> No more, or less, explicit than the difference between "==" and "is".
== may be taken to mean identity comparison; 'equals' can only mean one
thing. Of course 'formally' these symbols are well defined, but so is
brainf*ck
Modulo is hardly an obscure operation. "What's the remainder...?" is a
simple question that people learn about in primary school.
So is 'how much wood would a woodchucker chuck if a woodchucker could
chuck wood?'. But how often does that concept turn up in your code?

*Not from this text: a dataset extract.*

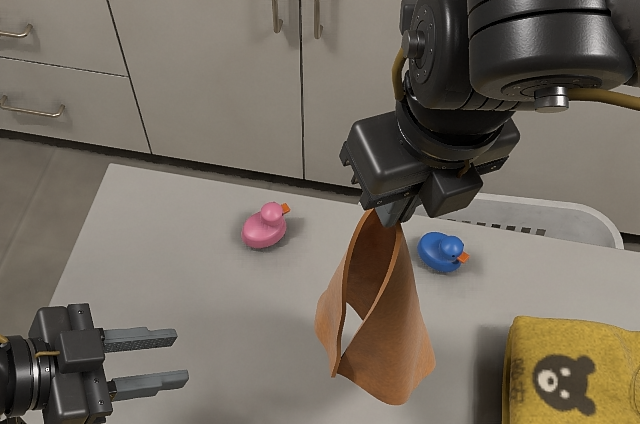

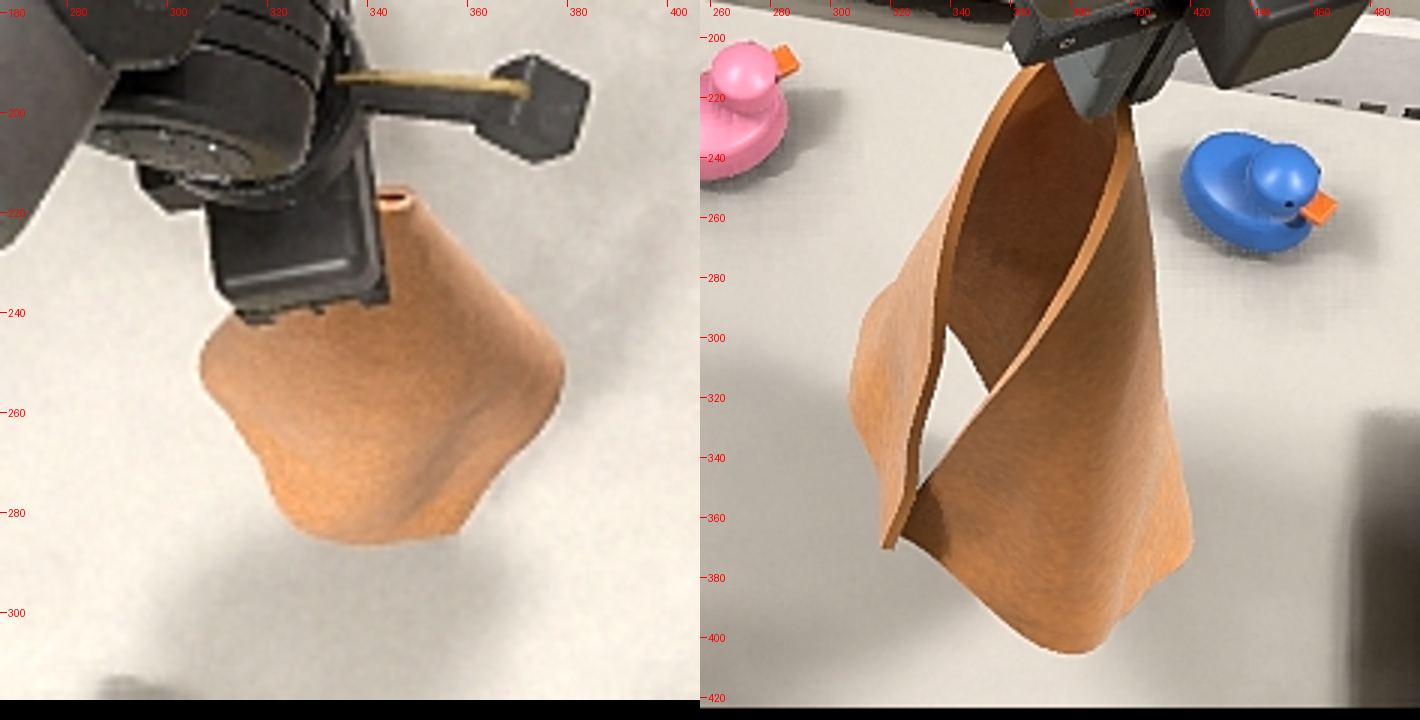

> And you can blame C for the use of % instead of mod or modulo.
I didnt know one of Python's design goals was backwards compatibility
with C.
I can't imagine what sort of Python code you have seen that you consider
90% attribute access "typical". I've just run the Python tokenizer over
my startup.py file, and I get these results:
Yes, that was a hyperbole; but quite an often used construct, is it not?
If you can supply any function at all, what happens if I write this:
You cannot; only constructors modelling a sequence or a dict, and only
in that order. Is that rule clear enough?

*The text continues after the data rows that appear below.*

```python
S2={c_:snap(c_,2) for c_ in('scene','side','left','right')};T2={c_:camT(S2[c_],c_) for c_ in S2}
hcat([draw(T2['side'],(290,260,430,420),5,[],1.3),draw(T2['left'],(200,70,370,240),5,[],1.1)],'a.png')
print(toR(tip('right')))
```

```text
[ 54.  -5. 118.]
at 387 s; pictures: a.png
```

> I believe that your proposal leads to an over-generalisation "call
> arbitrary functions when handling parameter lists".
I hope the above clears that up. It is as much about calling functions
as ** is about raising kwargs to the power of.
> I don't believe you
> need this added complication. If you want to your var args as a list,
> call list(args) inside your function.
We dont strictly 'need' any language construct. Real men use assembler,
right?
>/ head, tuple(tail) = iterable
/> In Python 3, that is spelled:
head, *tail = iterable
tail = tuple(tail)
Yes, I know. How is that not a lot more verbose and worse than what I
have proposed in all possible ways?
> head, tail = somestring[0], somestring[1:]

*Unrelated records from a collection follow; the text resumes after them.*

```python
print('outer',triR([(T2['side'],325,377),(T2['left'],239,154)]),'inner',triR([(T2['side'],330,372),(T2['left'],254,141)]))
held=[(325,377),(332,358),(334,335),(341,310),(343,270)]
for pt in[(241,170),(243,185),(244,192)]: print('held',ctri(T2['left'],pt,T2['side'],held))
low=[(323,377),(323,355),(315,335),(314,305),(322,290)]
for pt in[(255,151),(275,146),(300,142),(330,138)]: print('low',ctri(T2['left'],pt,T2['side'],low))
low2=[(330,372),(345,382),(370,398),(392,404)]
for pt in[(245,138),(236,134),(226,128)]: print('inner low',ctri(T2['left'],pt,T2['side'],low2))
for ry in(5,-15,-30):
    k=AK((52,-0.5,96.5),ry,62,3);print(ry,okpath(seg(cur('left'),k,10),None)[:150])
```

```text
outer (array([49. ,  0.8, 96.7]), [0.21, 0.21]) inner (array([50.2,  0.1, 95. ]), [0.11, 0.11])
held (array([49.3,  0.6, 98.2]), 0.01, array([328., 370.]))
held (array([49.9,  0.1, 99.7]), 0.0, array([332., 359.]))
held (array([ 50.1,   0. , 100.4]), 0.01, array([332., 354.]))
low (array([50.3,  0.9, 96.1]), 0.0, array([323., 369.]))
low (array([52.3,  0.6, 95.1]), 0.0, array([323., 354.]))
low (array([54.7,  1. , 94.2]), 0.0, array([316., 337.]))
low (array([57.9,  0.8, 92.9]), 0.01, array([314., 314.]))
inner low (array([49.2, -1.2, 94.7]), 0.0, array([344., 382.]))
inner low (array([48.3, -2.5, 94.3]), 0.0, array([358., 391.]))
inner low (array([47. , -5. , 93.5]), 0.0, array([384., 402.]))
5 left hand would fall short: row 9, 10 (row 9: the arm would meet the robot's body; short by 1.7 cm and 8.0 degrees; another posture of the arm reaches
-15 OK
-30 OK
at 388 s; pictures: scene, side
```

Well yes, splendid; we can do that with lists too since the dawn of
Python. What you are saying here in effect is that you think the
head/tail syntax is superfluous; that youd rather see it eliminated than
generalized.
> head, tail = next(mygenerator), mygenerator
Which again of course works, but is yet again of entirely different form
than any of the above solutions, while conceptually doing the same
thing. Certainly, there is room for improved elegance here?